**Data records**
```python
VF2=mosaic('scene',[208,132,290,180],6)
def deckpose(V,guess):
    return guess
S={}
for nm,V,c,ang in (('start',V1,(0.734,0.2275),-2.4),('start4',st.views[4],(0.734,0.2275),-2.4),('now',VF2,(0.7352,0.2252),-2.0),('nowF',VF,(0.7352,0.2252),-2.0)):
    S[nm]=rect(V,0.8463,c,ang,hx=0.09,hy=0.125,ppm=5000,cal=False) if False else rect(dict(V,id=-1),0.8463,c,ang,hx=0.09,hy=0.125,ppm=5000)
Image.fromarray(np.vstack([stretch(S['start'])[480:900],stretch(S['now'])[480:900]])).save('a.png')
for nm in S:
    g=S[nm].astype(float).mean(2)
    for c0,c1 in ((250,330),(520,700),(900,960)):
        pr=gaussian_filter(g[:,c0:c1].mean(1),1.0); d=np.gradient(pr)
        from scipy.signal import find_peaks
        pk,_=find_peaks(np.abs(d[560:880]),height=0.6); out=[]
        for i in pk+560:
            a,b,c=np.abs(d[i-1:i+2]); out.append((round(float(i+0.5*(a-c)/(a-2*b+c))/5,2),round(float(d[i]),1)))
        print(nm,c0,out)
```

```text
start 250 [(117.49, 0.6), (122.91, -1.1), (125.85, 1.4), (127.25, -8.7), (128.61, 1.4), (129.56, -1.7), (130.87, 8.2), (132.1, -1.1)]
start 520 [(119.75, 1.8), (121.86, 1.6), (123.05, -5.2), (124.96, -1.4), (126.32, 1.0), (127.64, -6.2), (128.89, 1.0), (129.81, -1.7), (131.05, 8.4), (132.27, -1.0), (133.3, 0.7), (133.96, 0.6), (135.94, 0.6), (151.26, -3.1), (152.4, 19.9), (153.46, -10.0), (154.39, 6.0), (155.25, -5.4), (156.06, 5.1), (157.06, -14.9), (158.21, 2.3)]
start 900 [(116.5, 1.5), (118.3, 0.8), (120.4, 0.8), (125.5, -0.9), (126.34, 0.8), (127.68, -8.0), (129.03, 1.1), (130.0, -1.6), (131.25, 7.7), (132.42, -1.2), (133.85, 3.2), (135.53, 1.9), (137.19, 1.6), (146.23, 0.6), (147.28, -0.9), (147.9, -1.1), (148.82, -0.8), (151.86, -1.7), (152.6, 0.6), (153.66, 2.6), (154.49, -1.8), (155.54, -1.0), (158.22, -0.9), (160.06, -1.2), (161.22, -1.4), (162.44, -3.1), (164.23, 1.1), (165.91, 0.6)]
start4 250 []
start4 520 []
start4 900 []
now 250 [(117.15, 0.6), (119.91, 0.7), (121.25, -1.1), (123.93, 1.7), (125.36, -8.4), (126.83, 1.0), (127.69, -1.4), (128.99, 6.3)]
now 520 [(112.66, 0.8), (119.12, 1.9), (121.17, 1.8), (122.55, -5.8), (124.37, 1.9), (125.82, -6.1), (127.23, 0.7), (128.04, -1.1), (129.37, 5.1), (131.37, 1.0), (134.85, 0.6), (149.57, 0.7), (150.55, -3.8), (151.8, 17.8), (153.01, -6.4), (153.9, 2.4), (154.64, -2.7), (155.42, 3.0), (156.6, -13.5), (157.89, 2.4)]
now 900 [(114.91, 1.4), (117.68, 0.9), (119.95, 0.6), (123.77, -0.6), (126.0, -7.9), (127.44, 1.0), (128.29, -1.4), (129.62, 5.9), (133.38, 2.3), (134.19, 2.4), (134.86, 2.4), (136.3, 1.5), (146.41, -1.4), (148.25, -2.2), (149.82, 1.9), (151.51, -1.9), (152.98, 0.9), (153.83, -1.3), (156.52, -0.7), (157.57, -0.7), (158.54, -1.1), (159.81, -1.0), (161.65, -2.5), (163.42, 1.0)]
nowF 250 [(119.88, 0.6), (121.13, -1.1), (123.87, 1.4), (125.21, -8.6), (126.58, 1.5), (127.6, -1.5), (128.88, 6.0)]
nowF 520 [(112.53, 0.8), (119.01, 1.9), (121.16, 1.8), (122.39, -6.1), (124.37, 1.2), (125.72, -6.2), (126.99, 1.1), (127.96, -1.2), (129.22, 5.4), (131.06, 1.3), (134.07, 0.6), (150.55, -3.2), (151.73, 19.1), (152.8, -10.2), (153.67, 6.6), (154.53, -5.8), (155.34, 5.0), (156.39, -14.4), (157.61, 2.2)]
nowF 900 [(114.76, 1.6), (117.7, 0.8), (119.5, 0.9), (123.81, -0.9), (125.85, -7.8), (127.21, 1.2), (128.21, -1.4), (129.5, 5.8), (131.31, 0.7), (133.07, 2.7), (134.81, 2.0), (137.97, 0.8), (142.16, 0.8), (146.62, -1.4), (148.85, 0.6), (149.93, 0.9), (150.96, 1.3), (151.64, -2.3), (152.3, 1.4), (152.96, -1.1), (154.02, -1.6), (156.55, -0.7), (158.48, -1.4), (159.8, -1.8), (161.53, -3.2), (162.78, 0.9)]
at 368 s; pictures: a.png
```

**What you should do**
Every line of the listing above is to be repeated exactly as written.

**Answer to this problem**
```python
VF2=mosaic('scene',[208,132,290,180],6)
def deckpose(V,guess):
    return guess
S={}
for nm,V,c,ang in (('start',V1,(0.734,0.2275),-2.4),('start4',st.views[4],(0.734,0.2275),-2.4),('now',VF2,(0.7352,0.2252),-2.0),('nowF',VF,(0.7352,0.2252),-2.0)):
    S[nm]=rect(V,0.8463,c,ang,hx=0.09,hy=0.125,ppm=5000,cal=False) if False else rect(dict(V,id=-1),0.8463,c,ang,hx=0.09,hy=0.125,ppm=5000)
Image.fromarray(np.vstack([stretch(S['start'])[480:900],stretch(S['now'])[480:900]])).save('a.png')
for nm in S:
    g=S[nm].astype(float).mean(2)
    for c0,c1 in ((250,330),(520,700),(900,960)):
        pr=gaussian_filter(g[:,c0:c1].mean(1),1.0); d=np.gradient(pr)
        from scipy.signal import find_peaks
        pk,_=find_peaks(np.abs(d[560:880]),height=0.6); out=[]
        for i in pk+560:
            a,b,c=np.abs(d[i-1:i+2]); out.append((round(float(i+0.5*(a-c)/(a-2*b+c))/5,2),round(float(d[i]),1)))
        print(nm,c0,out)
```

```text
start 250 [(117.49, 0.6), (122.91, -1.1), (125.85, 1.4), (127.25, -8.7), (128.61, 1.4), (129.56, -1.7), (130.87, 8.2), (132.1, -1.1)]
start 520 [(119.75, 1.8), (121.86, 1.6), (123.05, -5.2), (124.96, -1.4), (126.32, 1.0), (127.64, -6.2), (128.89, 1.0), (129.81, -1.7), (131.05, 8.4), (132.27, -1.0), (133.3, 0.7), (133.96, 0.6), (135.94, 0.6), (151.26, -3.1), (152.4, 19.9), (153.46, -10.0), (154.39, 6.0), (155.25, -5.4), (156.06, 5.1), (157.06, -14.9), (158.21, 2.3)]
start 900 [(116.5, 1.5), (118.3, 0.8), (120.4, 0.8), (125.5, -0.9), (126.34, 0.8), (127.68, -8.0), (129.03, 1.1), (130.0, -1.6), (131.25, 7.7), (132.42, -1.2), (133.85, 3.2), (135.53, 1.9), (137.19, 1.6), (146.23, 0.6), (147.28, -0.9), (147.9, -1.1), (148.82, -0.8), (151.86, -1.7), (152.6, 0.6), (153.66, 2.6), (154.49, -1.8), (155.54, -1.0), (158.22, -0.9), (160.06, -1.2), (161.22, -1.4), (162.44, -3.1), (164.23, 1.1), (165.91, 0.6)]
start4 250 []
start4 520 []
start4 900 []
now 250 [(117.15, 0.6), (119.91, 0.7), (121.25, -1.1), (123.93, 1.7), (125.36, -8.4), (126.83, 1.0), (127.69, -1.4), (128.99, 6.3)]
now 520 [(112.66, 0.8), (119.12, 1.9), (121.17, 1.8), (122.55, -5.8), (124.37, 1.9), (125.82, -6.1), (127.23, 0.7), (128.04, -1.1), (129.37, 5.1), (131.37, 1.0), (134.85, 0.6), (149.57, 0.7), (150.55, -3.8), (151.8, 17.8), (153.01, -6.4), (153.9, 2.4), (154.64, -2.7), (155.42, 3.0), (156.6, -13.5), (157.89, 2.4)]
now 900 [(114.91, 1.4), (117.68, 0.9), (119.95, 0.6), (123.77, -0.6), (126.0, -7.9), (127.44, 1.0), (128.29, -1.4), (129.62, 5.9), (133.38, 2.3), (134.19, 2.4), (134.86, 2.4), (136.3, 1.5), (146.41, -1.4), (148.25, -2.2), (149.82, 1.9), (151.51, -1.9), (152.98, 0.9), (153.83, -1.3), (156.52, -0.7), (157.57, -0.7), (158.54, -1.1), (159.81, -1.0), (161.65, -2.5), (163.42, 1.0)]
nowF 250 [(119.88, 0.6), (121.13, -1.1), (123.87, 1.4), (125.21, -8.6), (126.58, 1.5), (127.6, -1.5), (128.88, 6.0)]
nowF 520 [(112.53, 0.8), (119.01, 1.9), (121.16, 1.8), (122.39, -6.1), (124.37, 1.2), (125.72, -6.2), (126.99, 1.1), (127.96, -1.2), (129.22, 5.4), (131.06, 1.3), (134.07, 0.6), (150.55, -3.2), (151.73, 19.1), (152.8, -10.2), (153.67, 6.6), (154.53, -5.8), (155.34, 5.0), (156.39, -14.4), (157.61, 2.2)]
nowF 900 [(114.76, 1.6), (117.7, 0.8), (119.5, 0.9), (123.81, -0.9), (125.85, -7.8), (127.21, 1.2), (128.21, -1.4), (129.5, 5.8), (131.31, 0.7), (133.07, 2.7), (134.81, 2.0), (137.97, 0.8), (142.16, 0.8), (146.62, -1.4), (148.85, 0.6), (149.93, 0.9), (150.96, 1.3), (151.64, -2.3), (152.3, 1.4), (152.96, -1.1), (154.02, -1.6), (156.55, -0.7), (158.48, -1.4), (159.8, -1.8), (161.53, -3.2), (162.78, 0.9)]
at 368 s; pictures: a.png
```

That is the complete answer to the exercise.